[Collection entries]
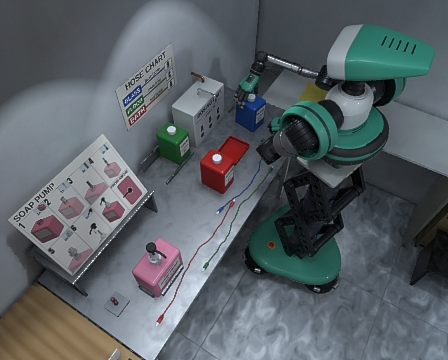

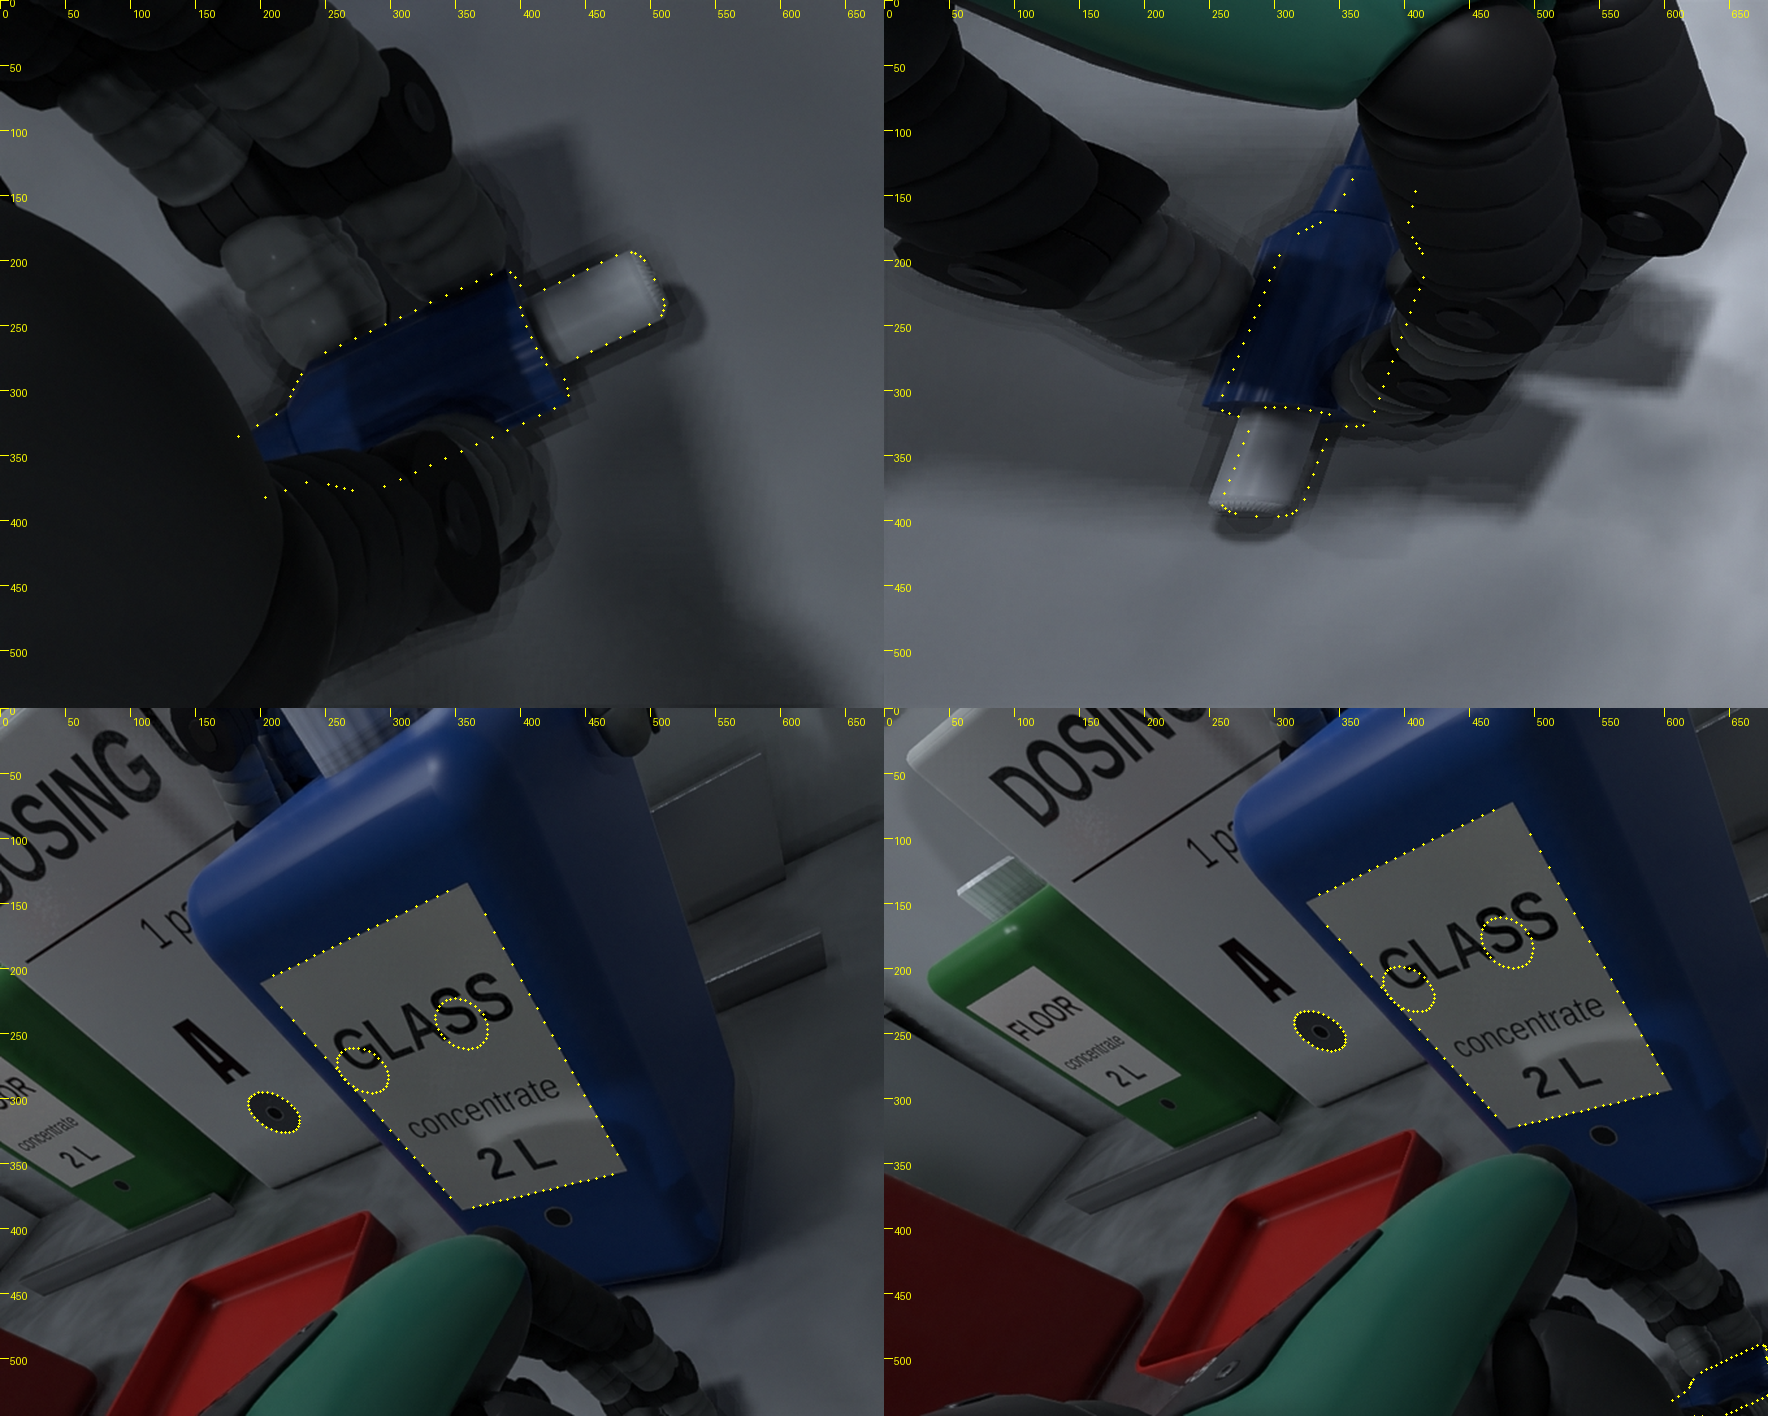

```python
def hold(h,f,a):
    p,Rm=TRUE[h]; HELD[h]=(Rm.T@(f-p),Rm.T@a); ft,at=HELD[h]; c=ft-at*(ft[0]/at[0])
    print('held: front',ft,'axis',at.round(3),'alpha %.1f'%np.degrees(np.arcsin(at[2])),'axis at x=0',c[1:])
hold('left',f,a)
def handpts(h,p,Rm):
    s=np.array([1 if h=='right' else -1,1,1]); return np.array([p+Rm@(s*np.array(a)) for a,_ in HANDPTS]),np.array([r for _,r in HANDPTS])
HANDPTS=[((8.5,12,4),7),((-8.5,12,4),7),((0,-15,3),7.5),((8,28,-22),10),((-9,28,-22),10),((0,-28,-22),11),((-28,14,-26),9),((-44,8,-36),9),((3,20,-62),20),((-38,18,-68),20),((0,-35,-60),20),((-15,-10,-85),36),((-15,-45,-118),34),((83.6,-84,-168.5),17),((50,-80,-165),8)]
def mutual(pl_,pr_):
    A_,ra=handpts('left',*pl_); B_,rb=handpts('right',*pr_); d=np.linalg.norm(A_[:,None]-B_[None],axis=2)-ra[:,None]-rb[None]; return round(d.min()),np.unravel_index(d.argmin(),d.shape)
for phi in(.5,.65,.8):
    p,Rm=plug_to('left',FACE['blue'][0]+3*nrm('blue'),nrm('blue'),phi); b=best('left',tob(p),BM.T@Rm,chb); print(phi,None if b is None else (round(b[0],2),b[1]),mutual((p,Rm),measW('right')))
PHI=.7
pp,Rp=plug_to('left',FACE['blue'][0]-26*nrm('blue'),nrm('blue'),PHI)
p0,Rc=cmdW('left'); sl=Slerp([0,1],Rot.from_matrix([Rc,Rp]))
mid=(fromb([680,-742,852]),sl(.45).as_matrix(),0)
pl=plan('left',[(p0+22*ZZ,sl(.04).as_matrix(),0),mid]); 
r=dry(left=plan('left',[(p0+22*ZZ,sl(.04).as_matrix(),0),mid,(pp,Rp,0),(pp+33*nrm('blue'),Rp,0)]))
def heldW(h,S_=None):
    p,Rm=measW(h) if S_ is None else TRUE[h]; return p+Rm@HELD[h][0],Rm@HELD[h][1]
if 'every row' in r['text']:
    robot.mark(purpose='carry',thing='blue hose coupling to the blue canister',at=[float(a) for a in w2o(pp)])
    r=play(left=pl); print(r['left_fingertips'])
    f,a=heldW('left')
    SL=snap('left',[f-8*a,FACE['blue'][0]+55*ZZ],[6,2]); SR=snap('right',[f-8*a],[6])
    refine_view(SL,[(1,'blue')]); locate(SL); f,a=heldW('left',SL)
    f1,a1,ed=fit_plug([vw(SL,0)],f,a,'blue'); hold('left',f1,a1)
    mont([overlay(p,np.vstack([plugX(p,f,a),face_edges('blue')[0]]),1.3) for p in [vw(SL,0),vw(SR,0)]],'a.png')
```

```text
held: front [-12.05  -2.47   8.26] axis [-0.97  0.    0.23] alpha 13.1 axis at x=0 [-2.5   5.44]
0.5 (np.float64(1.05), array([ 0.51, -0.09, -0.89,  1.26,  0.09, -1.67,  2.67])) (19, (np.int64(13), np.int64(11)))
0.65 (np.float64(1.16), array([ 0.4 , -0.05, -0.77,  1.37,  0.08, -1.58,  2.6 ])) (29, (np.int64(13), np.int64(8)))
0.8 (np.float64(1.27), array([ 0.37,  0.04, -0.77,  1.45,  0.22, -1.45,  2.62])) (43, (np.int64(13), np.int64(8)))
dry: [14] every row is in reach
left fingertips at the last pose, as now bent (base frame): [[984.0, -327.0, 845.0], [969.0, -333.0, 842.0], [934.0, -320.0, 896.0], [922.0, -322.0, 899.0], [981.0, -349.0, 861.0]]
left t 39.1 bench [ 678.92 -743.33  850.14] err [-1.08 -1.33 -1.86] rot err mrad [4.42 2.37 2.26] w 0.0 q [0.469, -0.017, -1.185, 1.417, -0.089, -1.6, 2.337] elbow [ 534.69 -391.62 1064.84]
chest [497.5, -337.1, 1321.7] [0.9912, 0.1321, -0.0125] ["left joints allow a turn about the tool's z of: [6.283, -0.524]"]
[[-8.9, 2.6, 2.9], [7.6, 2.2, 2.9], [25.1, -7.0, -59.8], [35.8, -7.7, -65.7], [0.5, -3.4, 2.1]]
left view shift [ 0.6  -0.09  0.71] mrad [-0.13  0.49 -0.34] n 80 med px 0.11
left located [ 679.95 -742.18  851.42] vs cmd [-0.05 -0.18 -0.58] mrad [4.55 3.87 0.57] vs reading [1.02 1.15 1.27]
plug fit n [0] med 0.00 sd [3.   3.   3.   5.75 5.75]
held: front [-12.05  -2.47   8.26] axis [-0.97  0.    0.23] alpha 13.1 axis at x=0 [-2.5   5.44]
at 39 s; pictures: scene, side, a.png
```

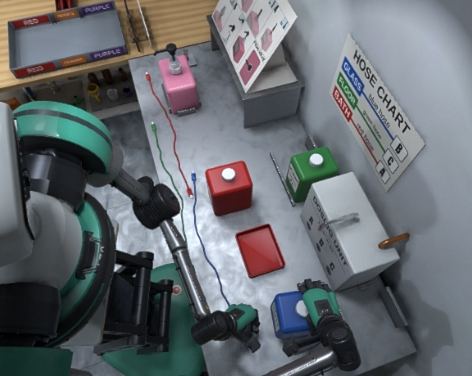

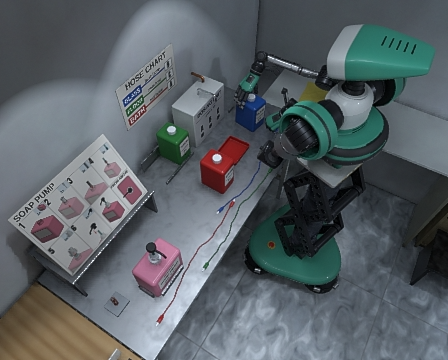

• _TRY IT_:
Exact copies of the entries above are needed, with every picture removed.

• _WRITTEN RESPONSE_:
```python
def hold(h,f,a):
    p,Rm=TRUE[h]; HELD[h]=(Rm.T@(f-p),Rm.T@a); ft,at=HELD[h]; c=ft-at*(ft[0]/at[0])
    print('held: front',ft,'axis',at.round(3),'alpha %.1f'%np.degrees(np.arcsin(at[2])),'axis at x=0',c[1:])
hold('left',f,a)
def handpts(h,p,Rm):
    s=np.array([1 if h=='right' else -1,1,1]); return np.array([p+Rm@(s*np.array(a)) for a,_ in HANDPTS]),np.array([r for _,r in HANDPTS])
HANDPTS=[((8.5,12,4),7),((-8.5,12,4),7),((0,-15,3),7.5),((8,28,-22),10),((-9,28,-22),10),((0,-28,-22),11),((-28,14,-26),9),((-44,8,-36),9),((3,20,-62),20),((-38,18,-68),20),((0,-35,-60),20),((-15,-10,-85),36),((-15,-45,-118),34),((83.6,-84,-168.5),17),((50,-80,-165),8)]
def mutual(pl_,pr_):
    A_,ra=handpts('left',*pl_); B_,rb=handpts('right',*pr_); d=np.linalg.norm(A_[:,None]-B_[None],axis=2)-ra[:,None]-rb[None]; return round(d.min()),np.unravel_index(d.argmin(),d.shape)
for phi in(.5,.65,.8):
    p,Rm=plug_to('left',FACE['blue'][0]+3*nrm('blue'),nrm('blue'),phi); b=best('left',tob(p),BM.T@Rm,chb); print(phi,None if b is None else (round(b[0],2),b[1]),mutual((p,Rm),measW('right')))
PHI=.7
pp,Rp=plug_to('left',FACE['blue'][0]-26*nrm('blue'),nrm('blue'),PHI)
p0,Rc=cmdW('left'); sl=Slerp([0,1],Rot.from_matrix([Rc,Rp]))
mid=(fromb([680,-742,852]),sl(.45).as_matrix(),0)
pl=plan('left',[(p0+22*ZZ,sl(.04).as_matrix(),0),mid]); 
r=dry(left=plan('left',[(p0+22*ZZ,sl(.04).as_matrix(),0),mid,(pp,Rp,0),(pp+33*nrm('blue'),Rp,0)]))
def heldW(h,S_=None):
    p,Rm=measW(h) if S_ is None else TRUE[h]; return p+Rm@HELD[h][0],Rm@HELD[h][1]
if 'every row' in r['text']:
    robot.mark(purpose='carry',thing='blue hose coupling to the blue canister',at=[float(a) for a in w2o(pp)])
    r=play(left=pl); print(r['left_fingertips'])
    f,a=heldW('left')
    SL=snap('left',[f-8*a,FACE['blue'][0]+55*ZZ],[6,2]); SR=snap('right',[f-8*a],[6])
    refine_view(SL,[(1,'blue')]); locate(SL); f,a=heldW('left',SL)
    f1,a1,ed=fit_plug([vw(SL,0)],f,a,'blue'); hold('left',f1,a1)
    mont([overlay(p,np.vstack([plugX(p,f,a),face_edges('blue')[0]]),1.3) for p in [vw(SL,0),vw(SR,0)]],'a.png')
```

```text
held: front [-12.05  -2.47   8.26] axis [-0.97  0.    0.23] alpha 13.1 axis at x=0 [-2.5   5.44]
0.5 (np.float64(1.05), array([ 0.51, -0.09, -0.89,  1.26,  0.09, -1.67,  2.67])) (19, (np.int64(13), np.int64(11)))
0.65 (np.float64(1.16), array([ 0.4 , -0.05, -0.77,  1.37,  0.08, -1.58,  2.6 ])) (29, (np.int64(13), np.int64(8)))
0.8 (np.float64(1.27), array([ 0.37,  0.04, -0.77,  1.45,  0.22, -1.45,  2.62])) (43, (np.int64(13), np.int64(8)))
dry: [14] every row is in reach
left fingertips at the last pose, as now bent (base frame): [[984.0, -327.0, 845.0], [969.0, -333.0, 842.0], [934.0, -320.0, 896.0], [922.0, -322.0, 899.0], [981.0, -349.0, 861.0]]
left t 39.1 bench [ 678.92 -743.33  850.14] err [-1.08 -1.33 -1.86] rot err mrad [4.42 2.37 2.26] w 0.0 q [0.469, -0.017, -1.185, 1.417, -0.089, -1.6, 2.337] elbow [ 534.69 -391.62 1064.84]
chest [497.5, -337.1, 1321.7] [0.9912, 0.1321, -0.0125] ["left joints allow a turn about the tool's z of: [6.283, -0.524]"]
[[-8.9, 2.6, 2.9], [7.6, 2.2, 2.9], [25.1, -7.0, -59.8], [35.8, -7.7, -65.7], [0.5, -3.4, 2.1]]
left view shift [ 0.6  -0.09  0.71] mrad [-0.13  0.49 -0.34] n 80 med px 0.11
left located [ 679.95 -742.18  851.42] vs cmd [-0.05 -0.18 -0.58] mrad [4.55 3.87 0.57] vs reading [1.02 1.15 1.27]
plug fit n [0] med 0.00 sd [3.   3.   3.   5.75 5.75]
held: front [-12.05  -2.47   8.26] axis [-0.97  0.    0.23] alpha 13.1 axis at x=0 [-2.5   5.44]
at 39 s; pictures: scene, side, a.png
```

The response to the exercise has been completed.